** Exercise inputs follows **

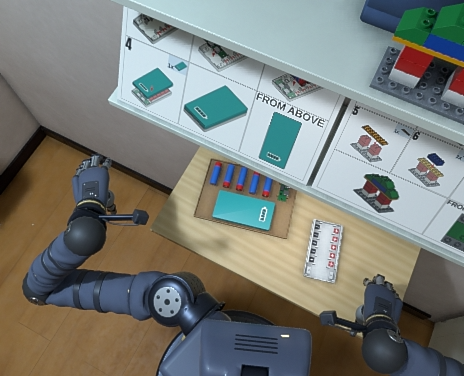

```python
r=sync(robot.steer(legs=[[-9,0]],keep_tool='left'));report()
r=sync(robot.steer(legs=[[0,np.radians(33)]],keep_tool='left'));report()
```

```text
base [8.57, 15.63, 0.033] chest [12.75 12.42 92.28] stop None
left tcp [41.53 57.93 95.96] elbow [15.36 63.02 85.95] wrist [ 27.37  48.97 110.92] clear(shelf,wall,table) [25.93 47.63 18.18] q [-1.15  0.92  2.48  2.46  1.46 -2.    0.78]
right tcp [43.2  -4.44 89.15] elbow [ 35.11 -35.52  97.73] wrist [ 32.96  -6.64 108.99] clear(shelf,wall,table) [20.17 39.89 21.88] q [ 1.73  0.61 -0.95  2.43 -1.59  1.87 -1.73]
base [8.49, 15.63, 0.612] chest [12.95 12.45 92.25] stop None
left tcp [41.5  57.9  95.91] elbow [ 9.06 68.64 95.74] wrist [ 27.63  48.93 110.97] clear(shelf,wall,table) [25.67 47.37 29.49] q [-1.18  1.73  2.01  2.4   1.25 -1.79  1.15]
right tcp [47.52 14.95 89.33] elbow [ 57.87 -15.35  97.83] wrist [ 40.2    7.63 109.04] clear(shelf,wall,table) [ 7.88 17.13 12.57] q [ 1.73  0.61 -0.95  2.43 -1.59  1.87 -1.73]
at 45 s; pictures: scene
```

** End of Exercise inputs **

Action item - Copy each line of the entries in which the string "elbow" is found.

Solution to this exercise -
left tcp [41.53 57.93 95.96] elbow [15.36 63.02 85.95] wrist [ 27.37  48.97 110.92] clear(shelf,wall,table) [25.93 47.63 18.18] q [-1.15  0.92  2.48  2.46  1.46 -2.    0.78]
right tcp [43.2  -4.44 89.15] elbow [ 35.11 -35.52  97.73] wrist [ 32.96  -6.64 108.99] clear(shelf,wall,table) [20.17 39.89 21.88] q [ 1.73  0.61 -0.95  2.43 -1.59  1.87 -1.73]
left tcp [41.5  57.9  95.91] elbow [ 9.06 68.64 95.74] wrist [ 27.63  48.93 110.97] clear(shelf,wall,table) [25.67 47.37 29.49] q [-1.18  1.73  2.01  2.4   1.25 -1.79  1.15]
right tcp [47.52 14.95 89.33] elbow [ 57.87 -15.35  97.83] wrist [ 40.2    7.63 109.04] clear(shelf,wall,table) [ 7.88 17.13 12.57] q [ 1.73  0.61 -0.95  2.43 -1.59  1.87 -1.73]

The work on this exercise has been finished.